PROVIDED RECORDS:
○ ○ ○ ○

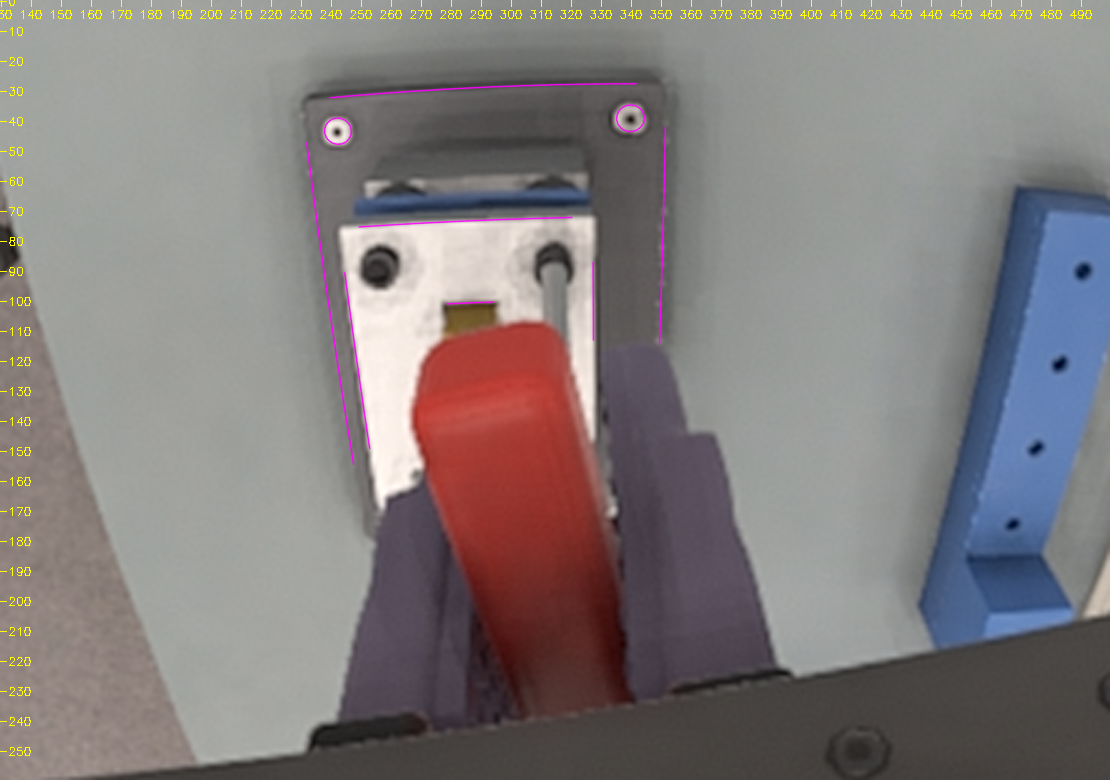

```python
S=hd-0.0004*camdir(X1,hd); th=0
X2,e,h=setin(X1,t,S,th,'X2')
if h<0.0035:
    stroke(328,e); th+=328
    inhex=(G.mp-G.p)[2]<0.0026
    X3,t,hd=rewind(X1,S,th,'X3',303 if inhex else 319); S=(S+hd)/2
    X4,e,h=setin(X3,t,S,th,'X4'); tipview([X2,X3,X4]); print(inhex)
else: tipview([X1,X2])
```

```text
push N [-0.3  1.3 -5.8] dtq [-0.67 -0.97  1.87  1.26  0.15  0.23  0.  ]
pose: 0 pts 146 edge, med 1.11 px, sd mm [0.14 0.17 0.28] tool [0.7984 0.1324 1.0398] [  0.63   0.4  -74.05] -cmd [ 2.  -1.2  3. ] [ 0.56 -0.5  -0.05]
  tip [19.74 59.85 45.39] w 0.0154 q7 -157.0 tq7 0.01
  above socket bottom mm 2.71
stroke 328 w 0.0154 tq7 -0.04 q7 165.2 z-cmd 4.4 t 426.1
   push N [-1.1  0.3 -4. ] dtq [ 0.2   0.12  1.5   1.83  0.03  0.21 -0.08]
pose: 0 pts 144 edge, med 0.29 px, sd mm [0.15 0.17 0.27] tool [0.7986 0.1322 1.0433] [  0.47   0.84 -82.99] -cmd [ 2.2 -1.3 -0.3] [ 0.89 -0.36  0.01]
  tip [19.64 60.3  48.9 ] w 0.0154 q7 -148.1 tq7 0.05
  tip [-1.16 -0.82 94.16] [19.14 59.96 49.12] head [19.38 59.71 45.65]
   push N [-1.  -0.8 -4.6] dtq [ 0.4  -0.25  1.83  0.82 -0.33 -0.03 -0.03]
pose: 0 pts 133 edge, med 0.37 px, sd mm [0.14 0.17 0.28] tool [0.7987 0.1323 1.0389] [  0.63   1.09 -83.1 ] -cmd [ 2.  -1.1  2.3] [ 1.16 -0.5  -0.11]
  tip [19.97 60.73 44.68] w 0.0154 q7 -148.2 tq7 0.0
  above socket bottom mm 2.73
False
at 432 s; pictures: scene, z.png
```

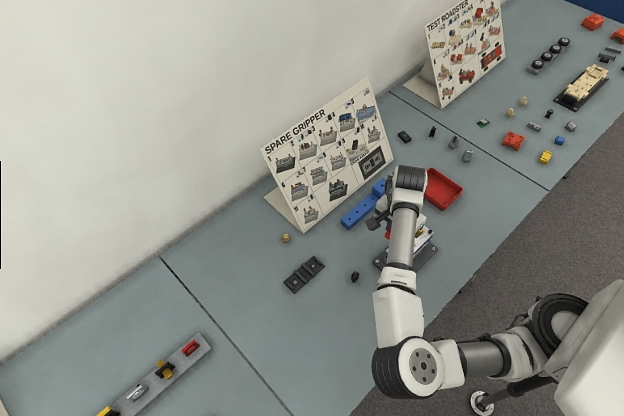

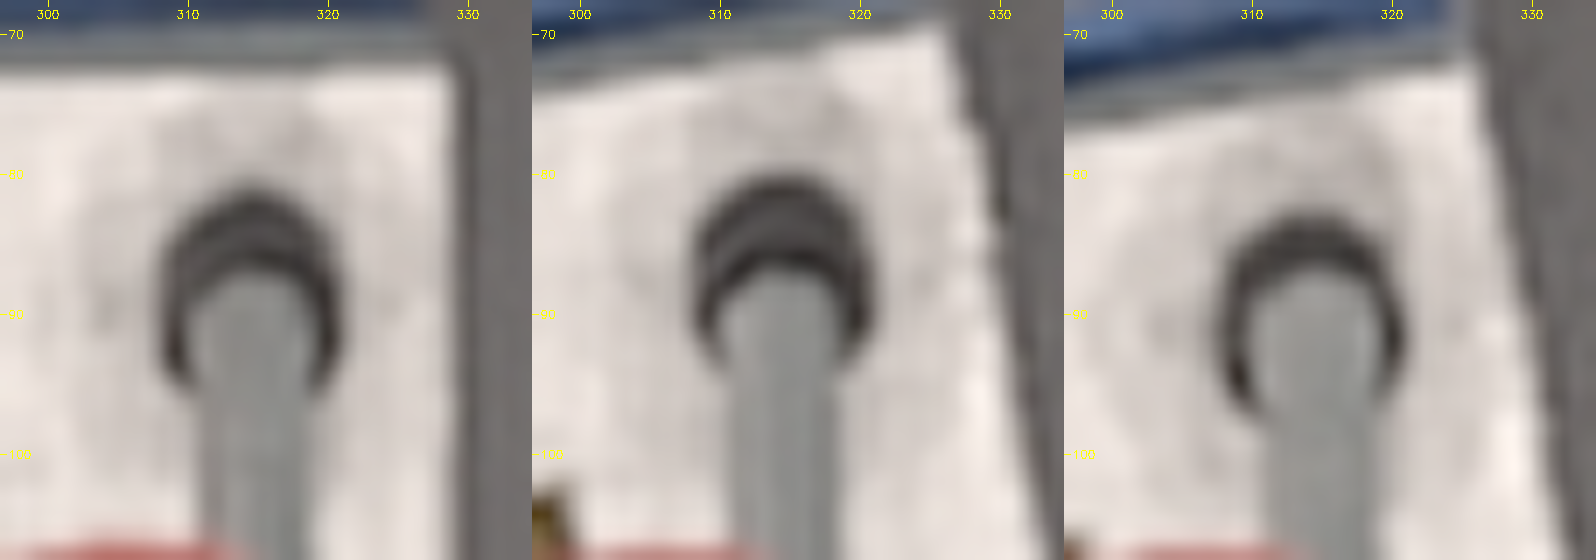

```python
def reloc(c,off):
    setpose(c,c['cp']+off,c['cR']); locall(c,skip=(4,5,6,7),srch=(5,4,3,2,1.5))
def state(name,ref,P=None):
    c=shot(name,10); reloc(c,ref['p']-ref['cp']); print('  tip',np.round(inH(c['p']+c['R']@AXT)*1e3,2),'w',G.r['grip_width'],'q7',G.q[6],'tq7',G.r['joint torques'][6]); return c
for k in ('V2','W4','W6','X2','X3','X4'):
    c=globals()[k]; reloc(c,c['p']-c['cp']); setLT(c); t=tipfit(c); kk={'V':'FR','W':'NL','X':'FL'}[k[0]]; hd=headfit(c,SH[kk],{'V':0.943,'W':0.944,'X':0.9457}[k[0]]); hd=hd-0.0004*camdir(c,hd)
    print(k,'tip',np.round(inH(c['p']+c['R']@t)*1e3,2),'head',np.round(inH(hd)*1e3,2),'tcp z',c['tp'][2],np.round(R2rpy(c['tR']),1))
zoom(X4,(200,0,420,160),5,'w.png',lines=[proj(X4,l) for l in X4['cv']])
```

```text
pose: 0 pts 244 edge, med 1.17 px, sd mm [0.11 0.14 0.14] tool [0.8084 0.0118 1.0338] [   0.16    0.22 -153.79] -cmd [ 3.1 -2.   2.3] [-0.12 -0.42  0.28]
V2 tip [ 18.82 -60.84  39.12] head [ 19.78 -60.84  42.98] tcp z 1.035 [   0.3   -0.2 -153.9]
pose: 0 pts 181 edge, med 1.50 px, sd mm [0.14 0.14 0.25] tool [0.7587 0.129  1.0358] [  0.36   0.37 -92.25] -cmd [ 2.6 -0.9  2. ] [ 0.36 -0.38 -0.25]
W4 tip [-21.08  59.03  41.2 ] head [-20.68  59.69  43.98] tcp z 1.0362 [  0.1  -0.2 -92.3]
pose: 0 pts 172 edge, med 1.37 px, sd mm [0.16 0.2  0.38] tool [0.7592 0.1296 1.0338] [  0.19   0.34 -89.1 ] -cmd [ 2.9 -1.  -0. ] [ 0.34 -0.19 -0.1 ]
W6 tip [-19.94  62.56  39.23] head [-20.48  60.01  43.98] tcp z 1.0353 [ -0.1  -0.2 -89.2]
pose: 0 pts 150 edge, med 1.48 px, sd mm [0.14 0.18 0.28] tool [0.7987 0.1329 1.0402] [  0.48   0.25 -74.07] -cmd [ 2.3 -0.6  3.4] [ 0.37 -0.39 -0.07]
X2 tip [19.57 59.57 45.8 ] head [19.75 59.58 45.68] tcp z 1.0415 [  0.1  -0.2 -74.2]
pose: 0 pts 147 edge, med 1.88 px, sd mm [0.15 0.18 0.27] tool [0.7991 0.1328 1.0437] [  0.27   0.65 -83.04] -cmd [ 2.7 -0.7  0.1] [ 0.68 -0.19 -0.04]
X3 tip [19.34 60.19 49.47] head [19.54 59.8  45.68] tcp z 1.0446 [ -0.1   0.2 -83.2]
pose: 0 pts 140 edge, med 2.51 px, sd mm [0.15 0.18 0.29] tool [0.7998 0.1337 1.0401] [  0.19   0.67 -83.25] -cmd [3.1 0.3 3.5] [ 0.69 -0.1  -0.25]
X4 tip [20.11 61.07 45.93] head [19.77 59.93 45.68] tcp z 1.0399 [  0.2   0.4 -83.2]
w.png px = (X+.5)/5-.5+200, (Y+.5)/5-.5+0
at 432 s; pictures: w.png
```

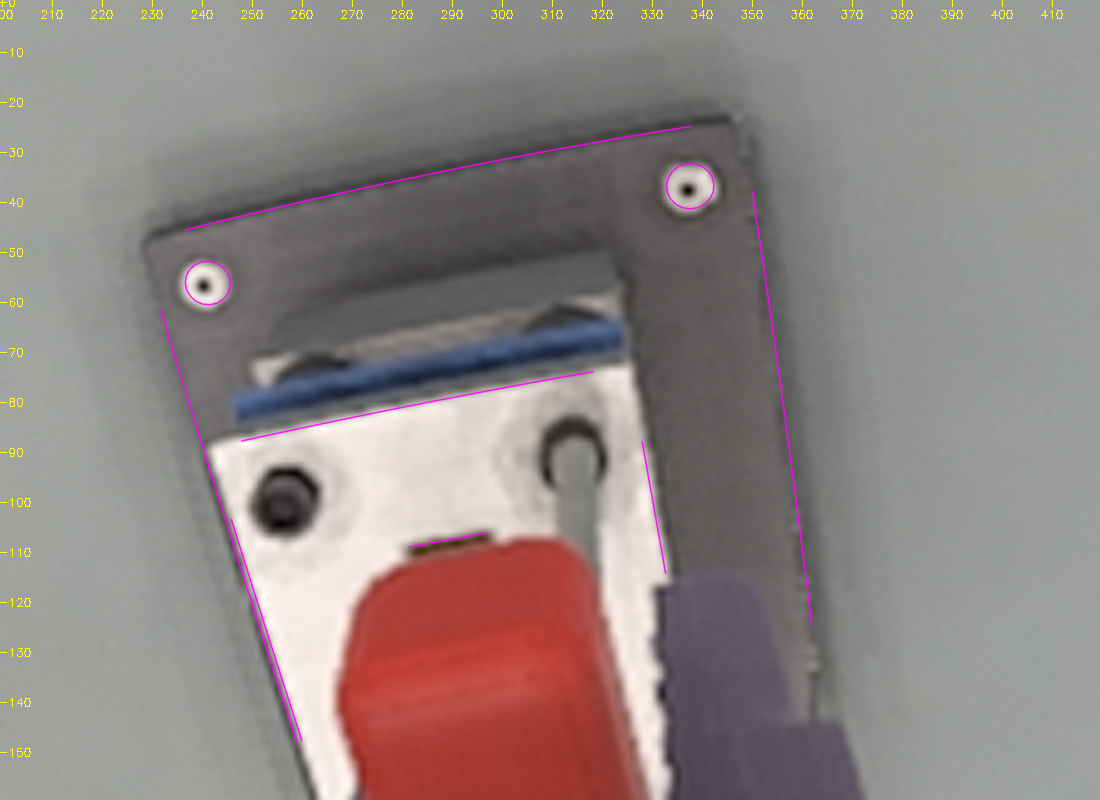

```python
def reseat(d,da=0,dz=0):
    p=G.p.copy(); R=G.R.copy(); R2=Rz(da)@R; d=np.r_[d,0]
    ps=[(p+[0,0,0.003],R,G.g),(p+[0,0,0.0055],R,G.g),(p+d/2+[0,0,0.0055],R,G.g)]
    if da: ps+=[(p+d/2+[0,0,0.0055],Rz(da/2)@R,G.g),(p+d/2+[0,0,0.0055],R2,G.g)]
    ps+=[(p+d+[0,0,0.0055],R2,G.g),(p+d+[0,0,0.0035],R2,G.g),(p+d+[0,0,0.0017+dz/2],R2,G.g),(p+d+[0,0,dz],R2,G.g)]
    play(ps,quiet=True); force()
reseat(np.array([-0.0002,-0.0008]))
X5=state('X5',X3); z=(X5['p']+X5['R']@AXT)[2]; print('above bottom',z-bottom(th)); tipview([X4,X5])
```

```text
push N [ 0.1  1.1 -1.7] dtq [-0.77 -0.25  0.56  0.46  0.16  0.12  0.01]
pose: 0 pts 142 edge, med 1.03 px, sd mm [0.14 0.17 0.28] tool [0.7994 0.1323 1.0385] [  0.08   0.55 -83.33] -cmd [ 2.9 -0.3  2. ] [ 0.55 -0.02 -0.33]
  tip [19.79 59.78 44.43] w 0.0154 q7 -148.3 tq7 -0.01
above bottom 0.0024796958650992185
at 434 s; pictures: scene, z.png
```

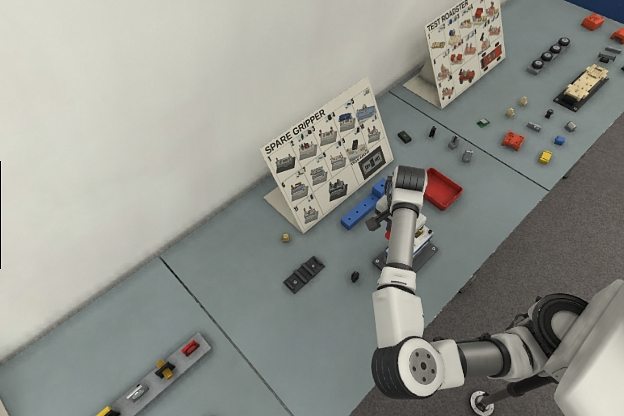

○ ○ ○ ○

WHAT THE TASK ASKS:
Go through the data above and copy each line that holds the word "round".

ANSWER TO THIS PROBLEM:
    c=shot(name,10); reloc(c,ref['p']-ref['cp']); print('  tip',np.round(inH(c['p']+c['R']@AXT)*1e3,2),'w',G.r['grip_width'],'q7',G.q[6],'tq7',G.r['joint torques'][6]); return c
    print(k,'tip',np.round(inH(c['p']+c['R']@t)*1e3,2),'head',np.round(inH(hd)*1e3,2),'tcp z',c['tp'][2],np.round(R2rpy(c['tR']),1))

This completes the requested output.